Симонис, не отвечая на все эти вопросы, отдал ему письмо, и когда Бегуелин распечатал его – и взглянул – свершилось чудо. Его злое лицо вдруг просияло, морщины на лбу разгладились и губы сложились в соответствующую улыбку; с утонченной вежливостью, теряя один туфель по дороге, старик пригласил Симониса присесть на черном диванчике, и сам с почтением присел к нему.

– Простите меня великодушно, – сказал он, положив грязную и замасленную сыром руку на колено Макса. – При наших занятиях нам постоянно приходится отбиваться только дерзостью и бранью… Ну, что нового? Шифр я после разберу, теперь не время. Что слышно в Берлине?

Симонис ответил, что никаких новостей не привез… но чтобы придать себе большую важность, он прибавил:

– Впрочем, накануне моего отъезда я посетил Сан-Суси и имел счастье не только видеть его величество, но даже говорить с ним, и, как мне показалось, там именно ждут новостей из Дрездена.





Бегуелин, сделав жест рукою, начал разбирать шифрованную записку, осмотрев все двери, он снова сел подле Симониса и, свернув руку в трубку, шепнул ему на ухо:

– Нет никакого сомнения, что здесь надвигается буря!.. Австрия заключает союз с Россией и, кажется, с другими против нас. Саксония, быть может, еще не подписала трактата, но этого нужно ожидать со дня на день; Брюль торгуется за нейтралитет: ведь и он любит чужими руками жар загребать.

Симонис слушал с большим вниманием, но ничего не ответил на это.

– Мне поручили отдавать вам все письма для отправления их к графине де Камас, – начал Симонис.

Бегуелин кивнул головою.

– Но вы знаете, – прибавил он, входя в свою роль, – я не могу часто заходить к вам, иначе…

– Разумеется!.. – ответил Бегуелин.

– Хотя, конечно, я могу объяснить свое посещение тем, что и я швейцарец, что мы соотечественники…

– А я бывший, бывший! – поправил Бегуелин и махнул рукой.
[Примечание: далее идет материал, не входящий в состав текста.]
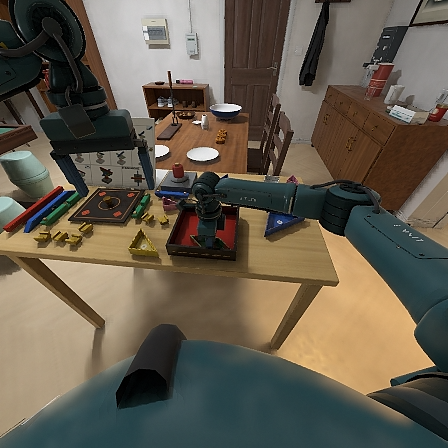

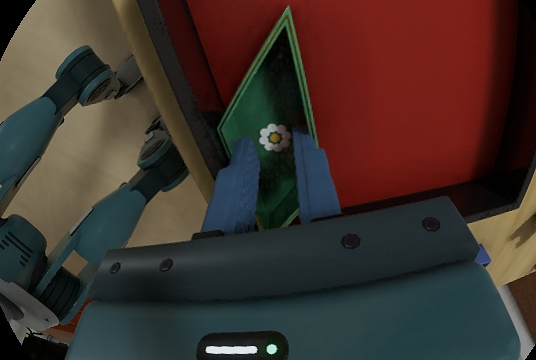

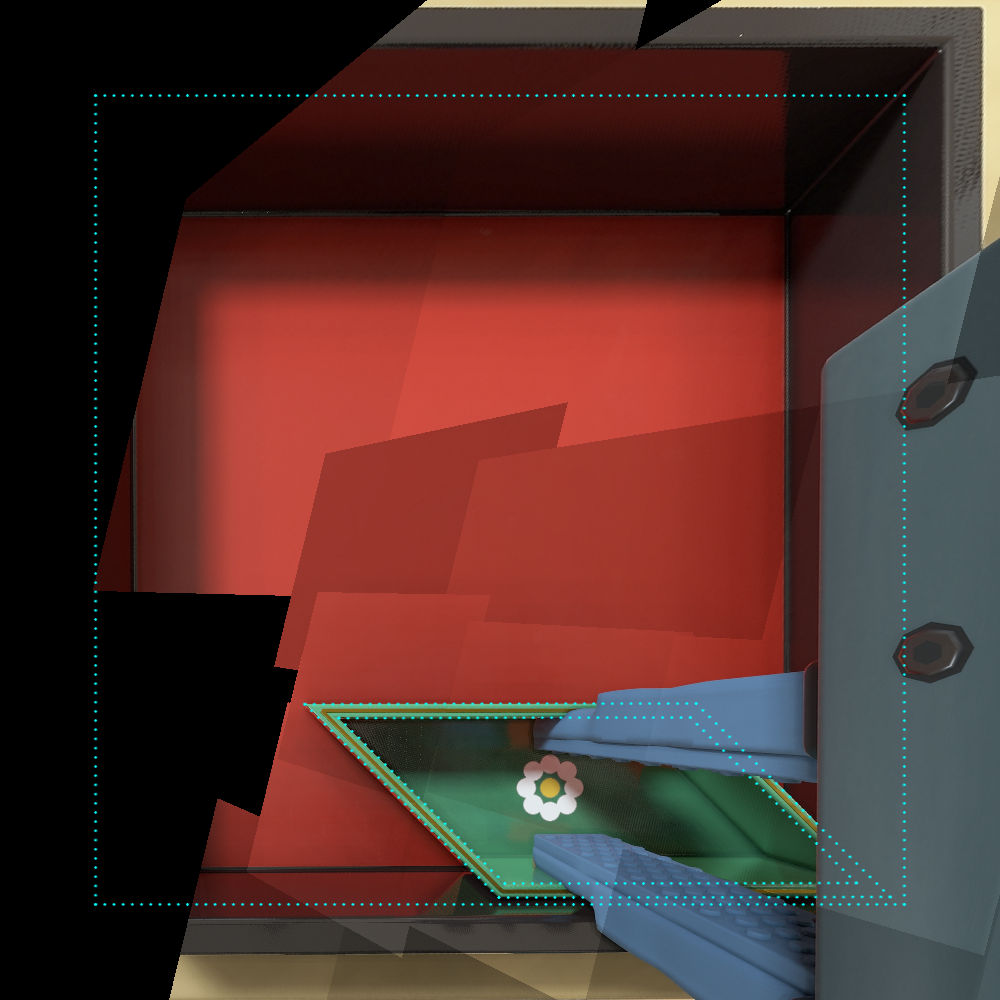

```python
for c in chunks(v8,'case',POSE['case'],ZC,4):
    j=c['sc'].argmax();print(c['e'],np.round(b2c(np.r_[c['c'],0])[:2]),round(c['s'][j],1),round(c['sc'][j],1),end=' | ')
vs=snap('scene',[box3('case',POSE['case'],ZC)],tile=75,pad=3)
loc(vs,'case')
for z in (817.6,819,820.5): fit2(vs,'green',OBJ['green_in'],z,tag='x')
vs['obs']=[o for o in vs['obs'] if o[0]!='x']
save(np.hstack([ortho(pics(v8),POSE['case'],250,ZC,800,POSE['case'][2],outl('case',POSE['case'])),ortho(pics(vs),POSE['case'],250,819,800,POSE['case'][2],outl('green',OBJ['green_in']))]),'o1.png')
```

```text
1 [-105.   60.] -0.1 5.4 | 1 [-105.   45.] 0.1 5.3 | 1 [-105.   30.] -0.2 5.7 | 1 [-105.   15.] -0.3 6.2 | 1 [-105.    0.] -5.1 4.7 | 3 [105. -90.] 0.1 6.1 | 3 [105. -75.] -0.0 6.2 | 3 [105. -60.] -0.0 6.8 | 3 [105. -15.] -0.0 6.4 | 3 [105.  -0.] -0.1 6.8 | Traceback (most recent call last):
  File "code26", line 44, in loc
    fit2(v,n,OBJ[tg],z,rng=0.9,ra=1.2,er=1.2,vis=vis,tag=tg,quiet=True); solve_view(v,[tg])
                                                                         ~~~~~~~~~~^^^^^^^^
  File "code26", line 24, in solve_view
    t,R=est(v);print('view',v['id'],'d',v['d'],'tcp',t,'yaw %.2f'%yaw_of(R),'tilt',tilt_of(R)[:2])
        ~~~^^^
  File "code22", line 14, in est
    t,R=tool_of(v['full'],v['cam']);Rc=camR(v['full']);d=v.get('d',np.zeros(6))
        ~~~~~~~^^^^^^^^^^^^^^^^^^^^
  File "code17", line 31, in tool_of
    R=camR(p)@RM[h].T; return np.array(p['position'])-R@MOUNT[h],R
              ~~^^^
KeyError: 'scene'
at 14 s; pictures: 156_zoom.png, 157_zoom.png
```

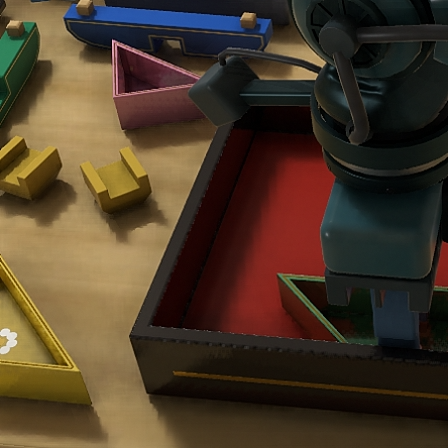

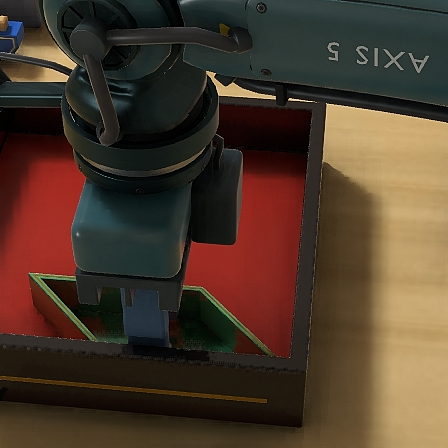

– Кроме того, я нахожу лишним, – прибавил Симонис, – скрывать от вас, что советник Аммон приходится мне дядей.

Бегуелин вскочил с дивана, поднял ногу, потерял туфель и схватился за голову.

– А, в таком случае ступайте к нему! – При этом он указал на дверь. – Здесь вам больше нечего делать.

Симонис не пошевелился.

– Извините, – ответил он, – старик Аммон – эгоист и противный человек. Я не хочу его знать, а тем больше иметь с ним дело… Я питаю к нему большое отвращение. Это негодный человек.

Удивленный Бегуелин поднял голову и тотчас подошел к Симонису, протягивая ему обе руки.

– Вы благородный молодой человек. Да сохранит вас Бог на этом трудном пути, который вы избрали.

На прощание Бегуелин шепнул гостю на ухо:

– Шпионство здесь процветает, поэтому нужно держать язык за зубами… Что же касается писем, записок и т. д., то их следует избегать… Никакие замки в ящиках не помогут… До свидания…

Отсюда Симонис отправился на Новый Рынок, где в старом каменном доме с тремя окнами на улицу жила во втором этаже баронесса Ностиц.

По словам графини де Камас, Симонис ожидал встретить в баронессе такую же старуху, как и его покровительница, которой и принадлежал этот каменный дом. Он уж издали заметил открытые окна, а на них клетки с птичками. В светлой передней сидела у окна немолодая служанка, у которой лежало на коленях протестантская Библия, а в руках она держала шерстяной чулок.